Apoyar a una organización o movimiento que promueve el antisemitismo porque también defiende buenas causas es iniciar el camino a la aceptación del racismo. Muchos grupos racistas también han promovido causas que merecen apoyarse. Los Panteras Negras tenían programas de desayuno para los niños de los centros urbanos, mientras defendían la violencia contra los blancos. Y el Ku Klux Klan organizaba campamentos de verano para familias de clase obrera, mientras defendía la violencia contra los negros.

Debe haber tolerancia cero ante el antisemitismo, con independencia de la raza, la religión, el sexo o la orientación sexual de los fanáticos que lo promuevan, lo practiquen o sean cómplices de él. Estar en el lado correcto del problema racial no le da a uno licencia para estar en el lado incorrecto del más antiguo fanatismo.

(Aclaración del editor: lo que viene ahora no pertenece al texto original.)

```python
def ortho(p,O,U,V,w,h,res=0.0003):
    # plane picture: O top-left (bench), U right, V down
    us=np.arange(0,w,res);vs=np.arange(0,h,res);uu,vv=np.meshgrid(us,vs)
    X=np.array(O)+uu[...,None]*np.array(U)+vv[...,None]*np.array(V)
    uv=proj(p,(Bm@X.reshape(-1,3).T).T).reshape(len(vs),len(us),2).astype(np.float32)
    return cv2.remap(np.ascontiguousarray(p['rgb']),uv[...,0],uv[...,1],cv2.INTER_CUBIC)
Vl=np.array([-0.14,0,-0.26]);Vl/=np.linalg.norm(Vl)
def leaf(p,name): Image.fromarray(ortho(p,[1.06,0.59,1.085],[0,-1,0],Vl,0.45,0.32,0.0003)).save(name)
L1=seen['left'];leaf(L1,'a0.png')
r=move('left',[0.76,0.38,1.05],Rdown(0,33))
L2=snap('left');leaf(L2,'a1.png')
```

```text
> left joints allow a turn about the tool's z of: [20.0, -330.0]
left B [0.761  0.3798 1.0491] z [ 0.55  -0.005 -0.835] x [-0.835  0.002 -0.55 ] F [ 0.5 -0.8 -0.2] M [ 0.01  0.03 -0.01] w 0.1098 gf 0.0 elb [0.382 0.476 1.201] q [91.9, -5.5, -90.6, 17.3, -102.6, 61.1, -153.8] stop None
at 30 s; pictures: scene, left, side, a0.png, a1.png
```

Tolerar a BLM su fanatismo antijudío sería participar del racismo. El antisemitismo negro es tan inexcusable como el antisemitismo blanco o el racismo blanco. No puede haber una doble moral en lo que respecta al fanatismo.

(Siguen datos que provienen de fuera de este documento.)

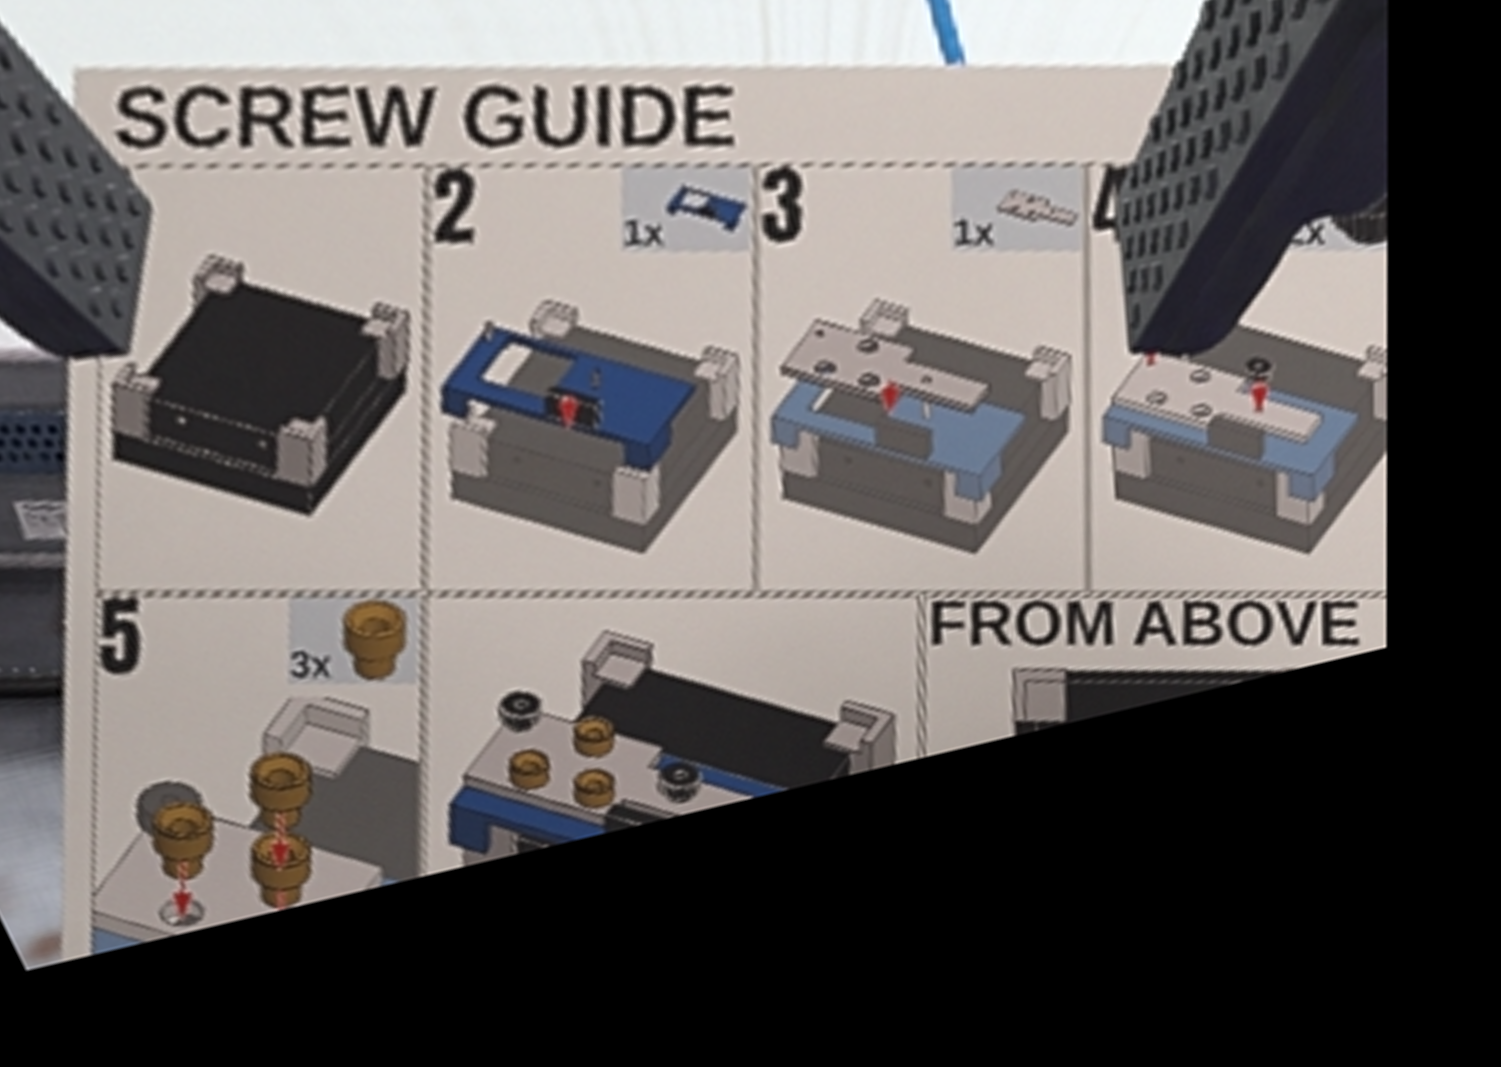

Escribo esta columna afligido y enfadado. Afligido porque defiendo los objetivos del movimiento BLM –he participado durante mucho tiempo en iniciativas para sacar a la luz y prevenir los abusos policiales–, y me preocupa que esta declaración aborrecible y divisiva pueda destruir su credibilidad respecto a los abusos policiales en EEUU promoviendo deliberadamente mentiras sobre Israel. También aleja a los judíos y a otros seguidores que podrían ayudarles a conseguir sus objetivos aquí en casa, como han hecho históricamente muchos individuos apoyando activamente todos los aspectos del movimiento por los derechos civiles.

Y escribo enfadado porque nunca hay excusa para el fanatismo y para promover libelos de sangre contra el pueblo judío y su Estado. Debe parar. Y exigir una condena a todos los que lo practiquen.

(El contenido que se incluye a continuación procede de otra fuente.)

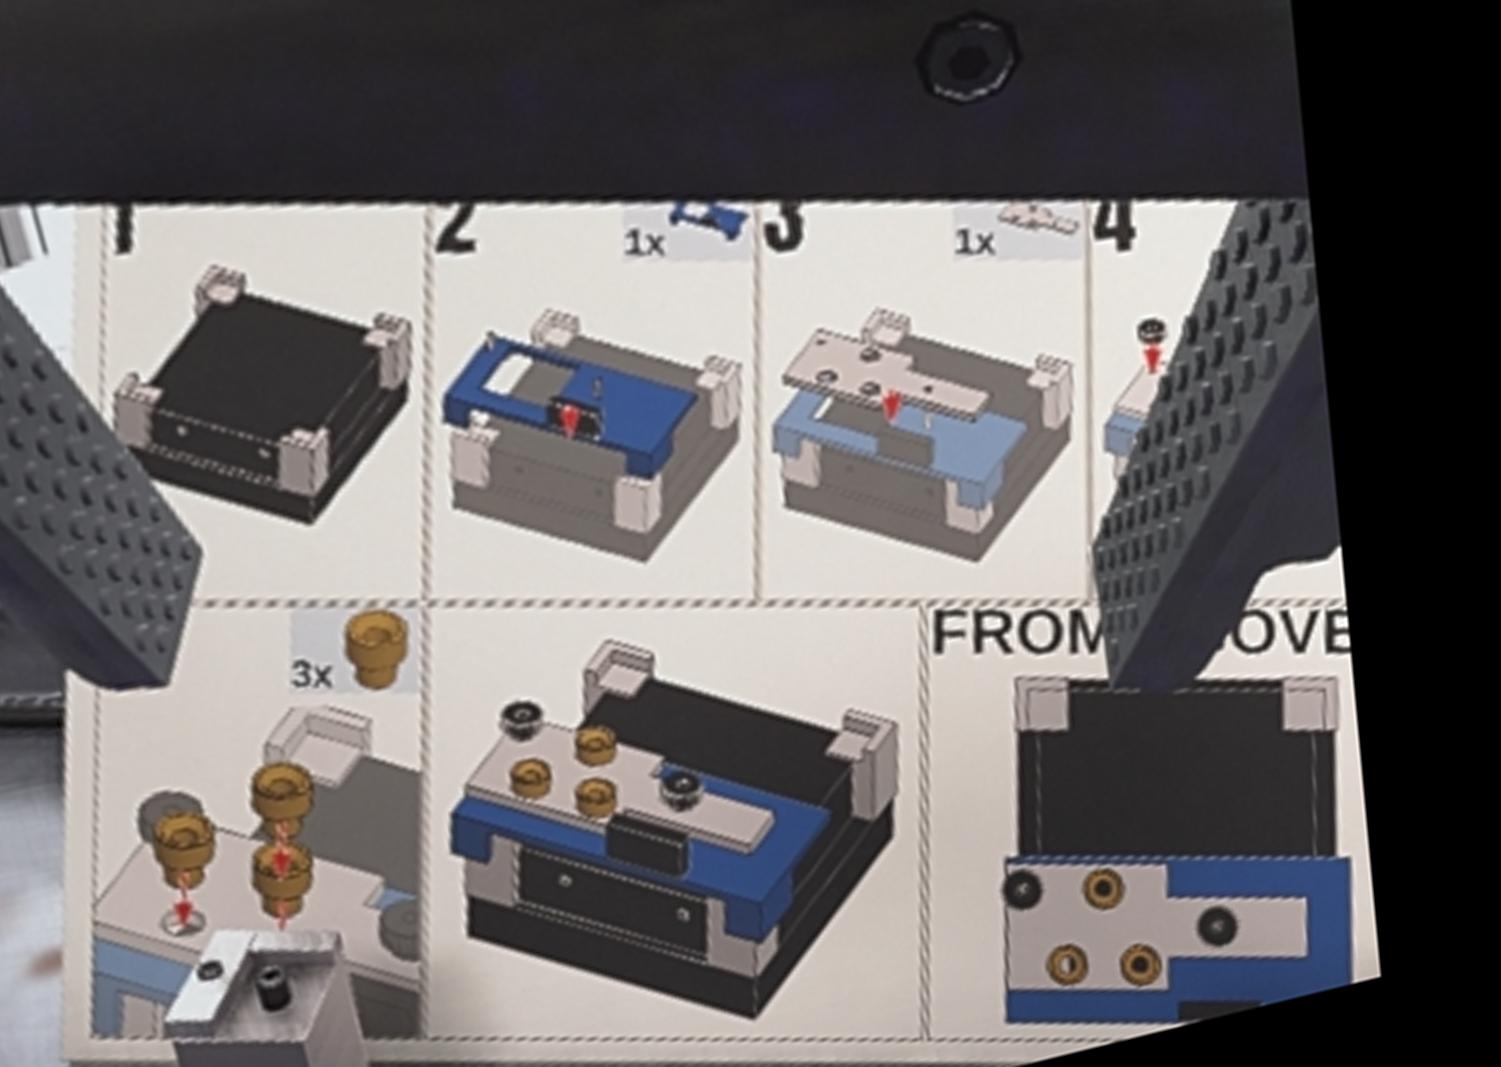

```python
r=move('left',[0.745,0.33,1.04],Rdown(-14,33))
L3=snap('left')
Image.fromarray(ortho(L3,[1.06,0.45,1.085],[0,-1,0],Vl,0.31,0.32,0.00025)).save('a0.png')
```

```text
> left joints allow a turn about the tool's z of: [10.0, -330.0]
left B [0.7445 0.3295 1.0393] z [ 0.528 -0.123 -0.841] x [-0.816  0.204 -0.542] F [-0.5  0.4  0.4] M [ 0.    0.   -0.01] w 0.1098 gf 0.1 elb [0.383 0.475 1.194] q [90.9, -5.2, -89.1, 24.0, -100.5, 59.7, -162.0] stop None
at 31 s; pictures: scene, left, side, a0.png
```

Black Lives Matter debería anular las partes de la declaración que acusan falsamente a Israel de genocidio y apartheid. Si no lo hace, correrá el riesgo de acabar en el basurero de la historia, junto a otros grupos fanáticos que han sido desacreditados.

Sería muy triste que la buena labor realizada por BLM descarrilara ahora por la mendaz e irrelevante acusación de “genocidio” y “apartheid” contra una democracia extranjera: Israel.